Because you’re building a platform for two distinct groups of people, you’ll likely encounter what’s known as the “chicken or egg” problem. Buyers won’t use your platform if there are no sellers, and sellers want buyers they can start reaching out to. Your platform will serve as the connector, so which side do you focus on attracting first?
You have a couple of options. You could take the zigzag approach, building up each side slowly as you demonstrate value over time. Growth will be slow, but you’ll be able to accumulate a community of passionate users who have grown with the marketplace. Alternatively, you could build up one side to critical mass while subsidizing the other, setting the marketplace into immediate motion. To do this, you could focus on components that create value for sellers and attract buyers with promotional offers (discounted first purchases, free shipping, etc.).
Kick-start the network effect.
At a certain point, platform scaling becomes seemingly automatic thanks to the network effect. This phenomenon occurs when you reach a critical mass of users that naturally leads to the creation of more value for all users. For example, as video game publishers create more games for a variety of audiences and interests, they attract more gamers. Those gamers buy more games and encourage studios and publishers to continue making more. This effect also explains why social media companies either flourish (like Facebook) or fail (like MySpace).
As you start accumulating platform users, highlight their involvement to trigger the network effect. For example, if you chose to build up the sell side, you can invest in advertising their products to buyers. If you focused on the buyers instead, you can promote their demographics and preferences to sellers. On the other hand, if you took the zigzag approach, you’ll likely run into the network effect naturally. In this case, you can increase its impact by marketing your platform as a whole.

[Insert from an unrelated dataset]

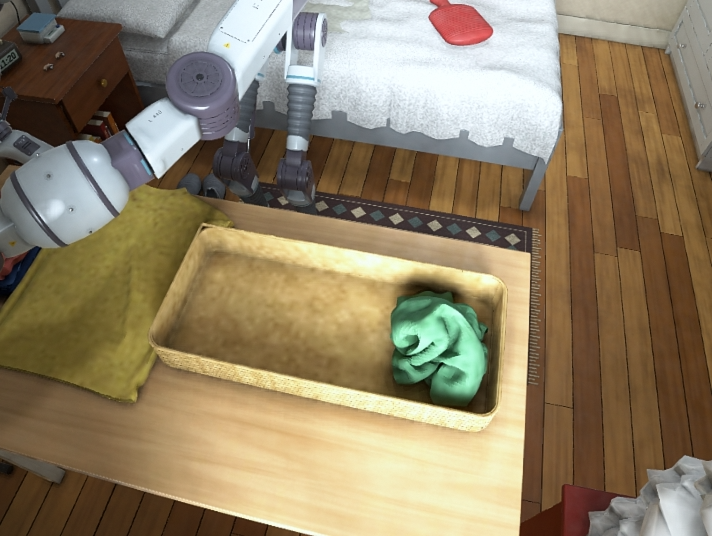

Ensure quality through a curation mechanism.
As marketplaces grow and the network effect kicks into gear, platform creators often struggle with quality. Too many unqualified sellers on a platform may deters buyers from participating. No one wants to spend hours searching for a suitable product or service provider.

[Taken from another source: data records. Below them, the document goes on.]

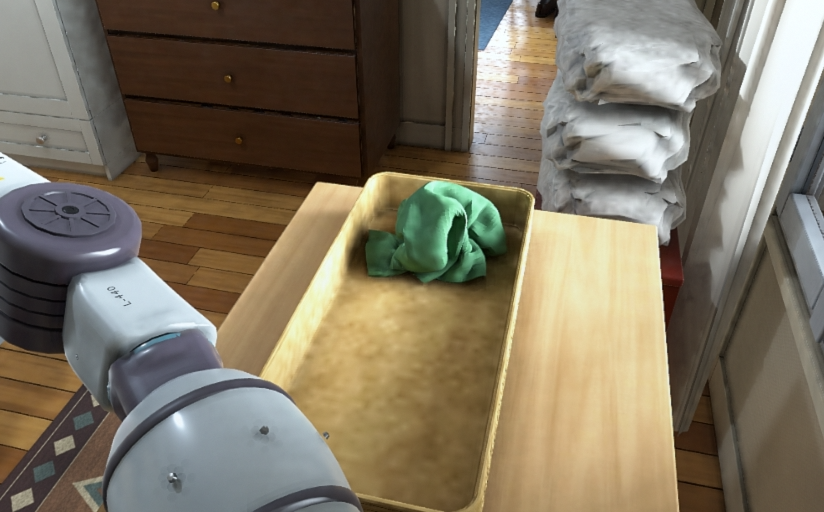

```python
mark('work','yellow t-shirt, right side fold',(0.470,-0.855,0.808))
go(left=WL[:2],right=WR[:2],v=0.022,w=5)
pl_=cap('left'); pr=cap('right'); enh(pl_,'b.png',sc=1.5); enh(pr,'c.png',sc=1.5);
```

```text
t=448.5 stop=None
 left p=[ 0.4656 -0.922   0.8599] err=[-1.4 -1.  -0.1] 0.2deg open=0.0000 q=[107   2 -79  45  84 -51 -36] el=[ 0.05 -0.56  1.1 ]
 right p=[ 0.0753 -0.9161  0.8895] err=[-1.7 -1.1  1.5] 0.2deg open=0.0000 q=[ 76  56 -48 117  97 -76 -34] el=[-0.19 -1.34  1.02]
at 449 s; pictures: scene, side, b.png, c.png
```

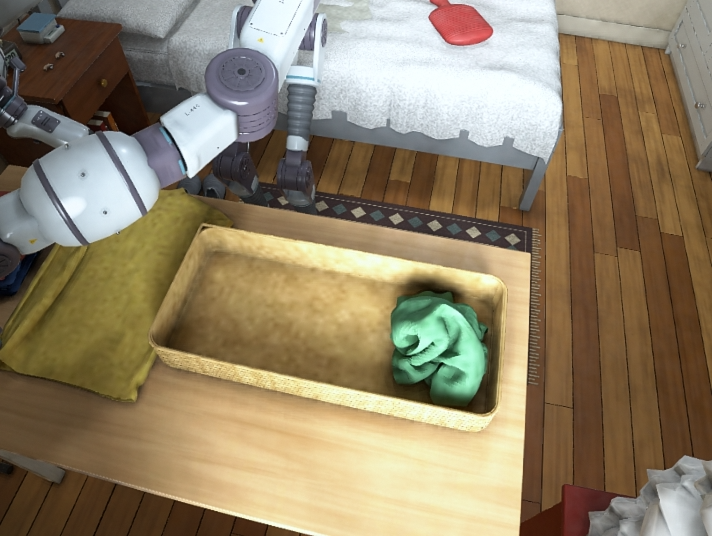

This is where a curation mechanism can help. For example, clients on our Voices platform can use our search engine to refine results and find the perfect voice actors for their projects. You might want to add other features to your platform over time, but your priority should be optimizing the core transaction. Ask yourself: “What’s the main reason both sides are connecting, and how I can help make the exchange easier?”
Facilitate the payment and monetize the right side.

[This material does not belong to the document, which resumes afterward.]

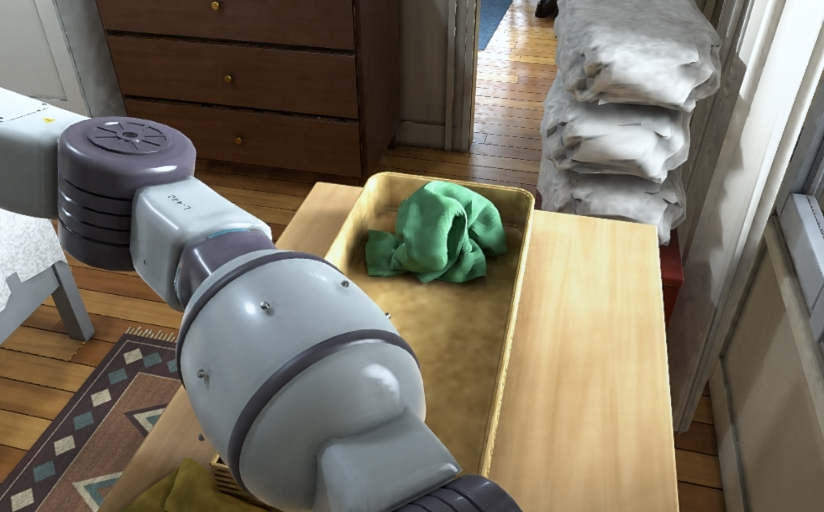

In two-sided marketplaces, users trust your platform to not only consummate matches, but also facilitate payments. Know what type of transaction you’re enabling, whether it’s an online exclusive transaction (like eBay) or an online-to-offline experience (like Uber). No matter what type you enable, you’ll likely need to prevent disintermediation (like when users try to take a transaction offline). Success depends on how smoothly exchanges can be made via your platform.
Typically, a percentage of each sale is paid to the marketplace. This is commonly referred to as the take rate. Although the percentage can vary among platforms, the fee should never be an insurmountable obstacle to buyers or sellers. You have to decide what amount makes the platform profitable and decide which side should pay the fee. Do you charge a subscription fee to buyers, do you charge the seller per transaction, or some combination thereof? Alternately, you could monetize your platform by selling advertisements or offering value-added services.
A platform based on shared success has a higher chance of achieving a lasting competitive advantage. By following these four best practices, you’ve increased the likelihood of creating a two-sided marketplace that can withstand the test of time.